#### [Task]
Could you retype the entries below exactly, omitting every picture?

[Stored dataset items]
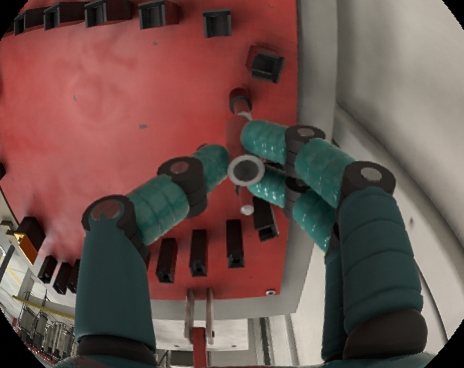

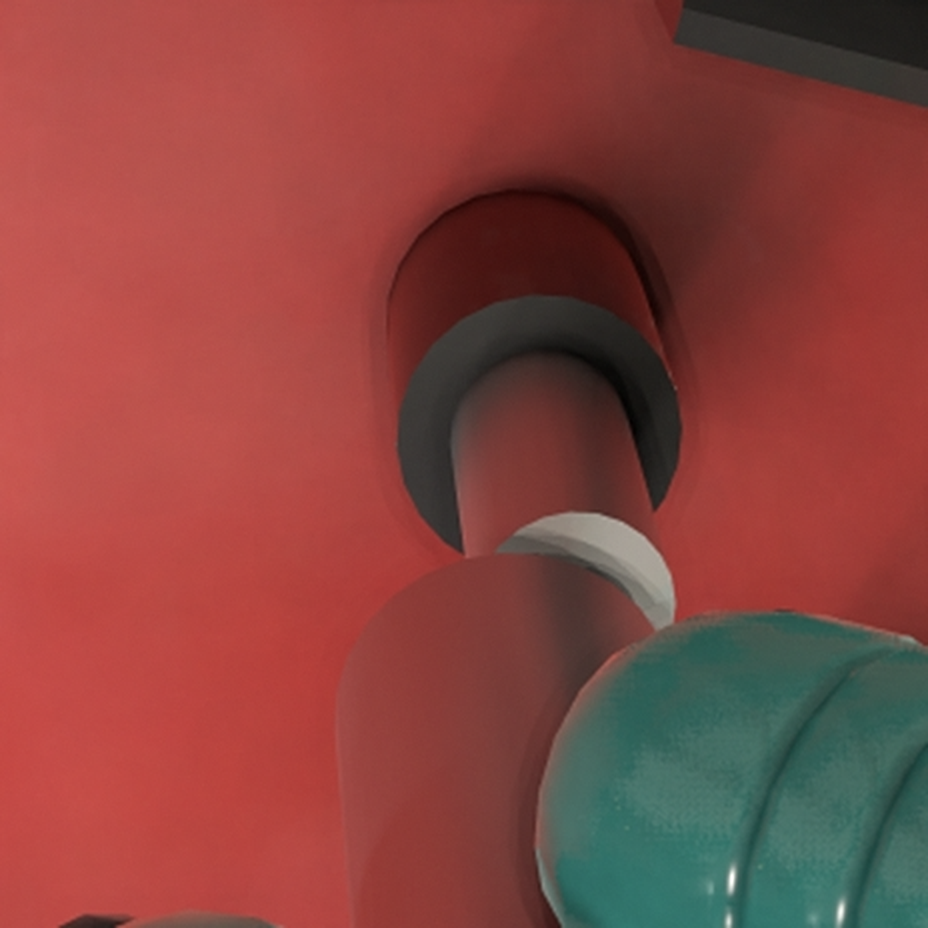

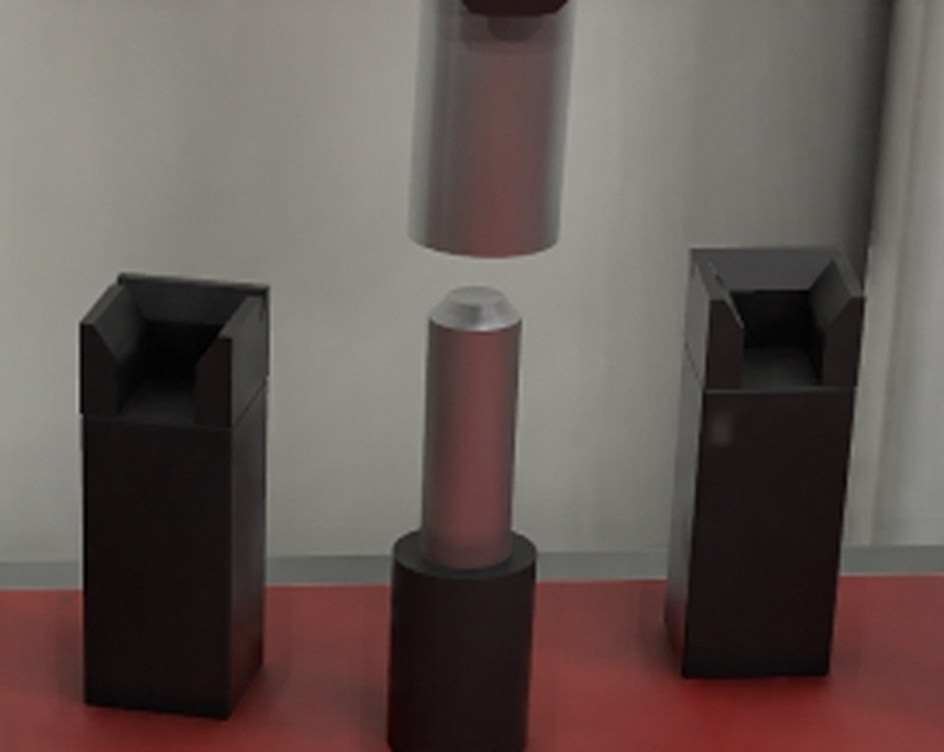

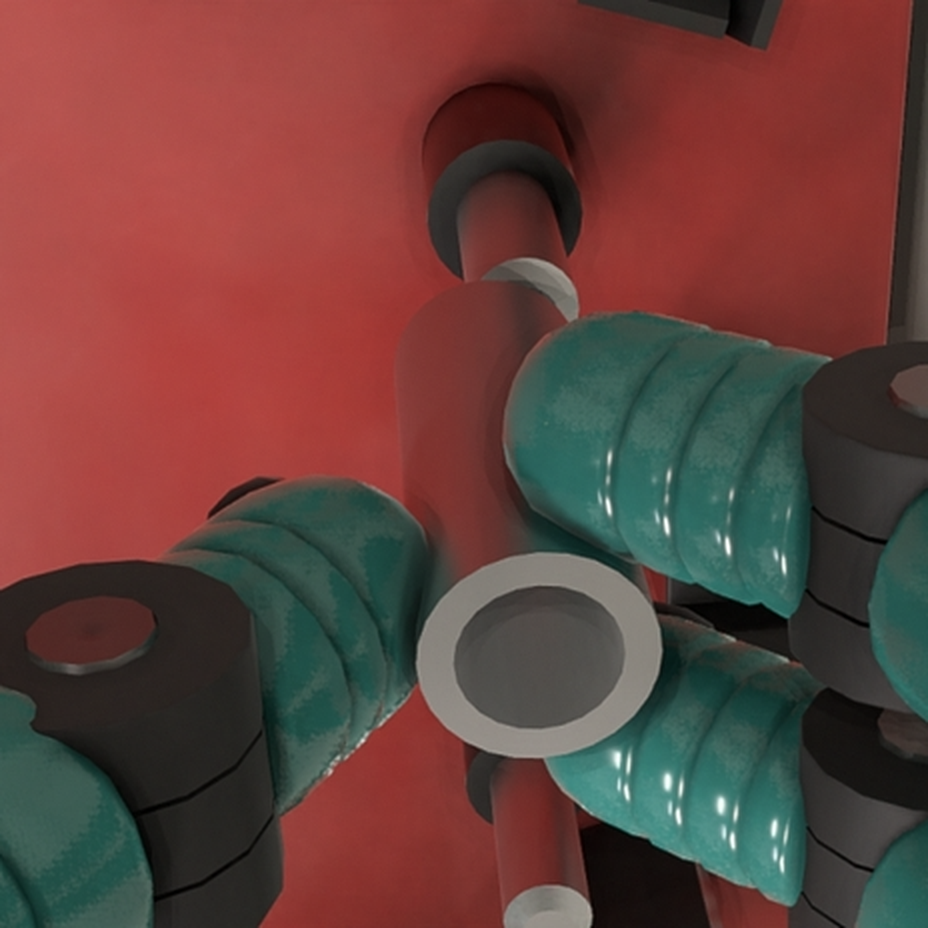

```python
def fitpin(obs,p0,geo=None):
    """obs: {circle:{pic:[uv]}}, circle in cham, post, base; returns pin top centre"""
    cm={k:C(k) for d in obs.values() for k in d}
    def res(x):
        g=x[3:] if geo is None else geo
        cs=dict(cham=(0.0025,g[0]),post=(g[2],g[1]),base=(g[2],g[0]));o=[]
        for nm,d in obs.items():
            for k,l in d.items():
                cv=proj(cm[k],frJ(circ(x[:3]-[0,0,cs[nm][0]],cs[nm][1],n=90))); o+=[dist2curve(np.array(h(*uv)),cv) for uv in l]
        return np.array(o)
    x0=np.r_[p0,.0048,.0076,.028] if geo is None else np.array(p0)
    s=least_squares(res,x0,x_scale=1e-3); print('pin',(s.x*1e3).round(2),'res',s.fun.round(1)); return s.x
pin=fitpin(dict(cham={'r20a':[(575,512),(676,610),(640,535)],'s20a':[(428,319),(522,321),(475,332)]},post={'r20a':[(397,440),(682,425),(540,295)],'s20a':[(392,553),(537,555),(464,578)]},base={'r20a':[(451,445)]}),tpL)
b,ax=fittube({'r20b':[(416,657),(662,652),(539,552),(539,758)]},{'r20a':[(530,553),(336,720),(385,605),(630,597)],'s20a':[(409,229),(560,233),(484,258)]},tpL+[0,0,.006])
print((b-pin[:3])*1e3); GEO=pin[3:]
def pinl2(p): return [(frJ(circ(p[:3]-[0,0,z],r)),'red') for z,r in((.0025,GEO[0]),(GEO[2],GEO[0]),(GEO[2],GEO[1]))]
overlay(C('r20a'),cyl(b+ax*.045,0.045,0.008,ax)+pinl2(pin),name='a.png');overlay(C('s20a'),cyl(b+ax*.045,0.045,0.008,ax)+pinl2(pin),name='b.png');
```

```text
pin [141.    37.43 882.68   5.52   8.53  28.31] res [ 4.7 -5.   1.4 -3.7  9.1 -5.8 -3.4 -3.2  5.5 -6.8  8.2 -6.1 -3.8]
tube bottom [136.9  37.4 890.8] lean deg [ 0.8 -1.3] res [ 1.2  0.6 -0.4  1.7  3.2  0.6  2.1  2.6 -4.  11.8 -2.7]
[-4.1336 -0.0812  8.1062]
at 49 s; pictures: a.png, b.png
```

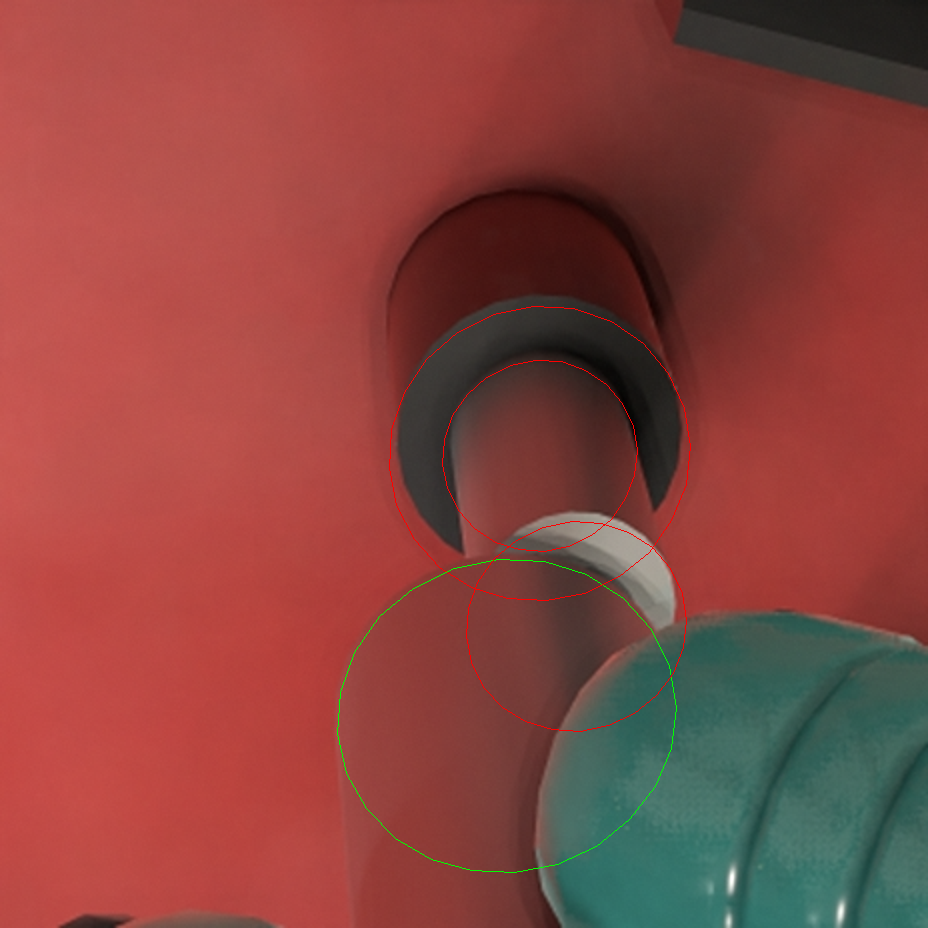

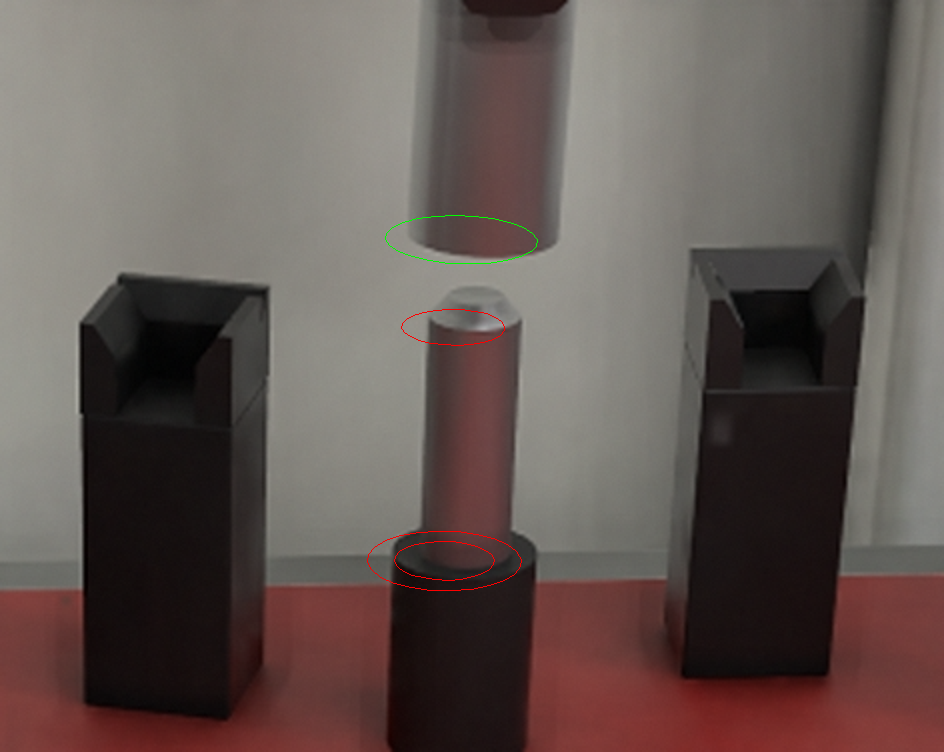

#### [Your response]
```python
def fitpin(obs,p0,geo=None):
    """obs: {circle:{pic:[uv]}}, circle in cham, post, base; returns pin top centre"""
    cm={k:C(k) for d in obs.values() for k in d}
    def res(x):
        g=x[3:] if geo is None else geo
        cs=dict(cham=(0.0025,g[0]),post=(g[2],g[1]),base=(g[2],g[0]));o=[]
        for nm,d in obs.items():
            for k,l in d.items():
                cv=proj(cm[k],frJ(circ(x[:3]-[0,0,cs[nm][0]],cs[nm][1],n=90))); o+=[dist2curve(np.array(h(*uv)),cv) for uv in l]
        return np.array(o)
    x0=np.r_[p0,.0048,.0076,.028] if geo is None else np.array(p0)
    s=least_squares(res,x0,x_scale=1e-3); print('pin',(s.x*1e3).round(2),'res',s.fun.round(1)); return s.x
pin=fitpin(dict(cham={'r20a':[(575,512),(676,610),(640,535)],'s20a':[(428,319),(522,321),(475,332)]},post={'r20a':[(397,440),(682,425),(540,295)],'s20a':[(392,553),(537,555),(464,578)]},base={'r20a':[(451,445)]}),tpL)
b,ax=fittube({'r20b':[(416,657),(662,652),(539,552),(539,758)]},{'r20a':[(530,553),(336,720),(385,605),(630,597)],'s20a':[(409,229),(560,233),(484,258)]},tpL+[0,0,.006])
print((b-pin[:3])*1e3); GEO=pin[3:]
def pinl2(p): return [(frJ(circ(p[:3]-[0,0,z],r)),'red') for z,r in((.0025,GEO[0]),(GEO[2],GEO[0]),(GEO[2],GEO[1]))]
overlay(C('r20a'),cyl(b+ax*.045,0.045,0.008,ax)+pinl2(pin),name='a.png');overlay(C('s20a'),cyl(b+ax*.045,0.045,0.008,ax)+pinl2(pin),name='b.png');
```

```text
pin [141.    37.43 882.68   5.52   8.53  28.31] res [ 4.7 -5.   1.4 -3.7  9.1 -5.8 -3.4 -3.2  5.5 -6.8  8.2 -6.1 -3.8]
tube bottom [136.9  37.4 890.8] lean deg [ 0.8 -1.3] res [ 1.2  0.6 -0.4  1.7  3.2  0.6  2.1  2.6 -4.  11.8 -2.7]
[-4.1336 -0.0812  8.1062]
at 49 s; pictures: a.png, b.png
```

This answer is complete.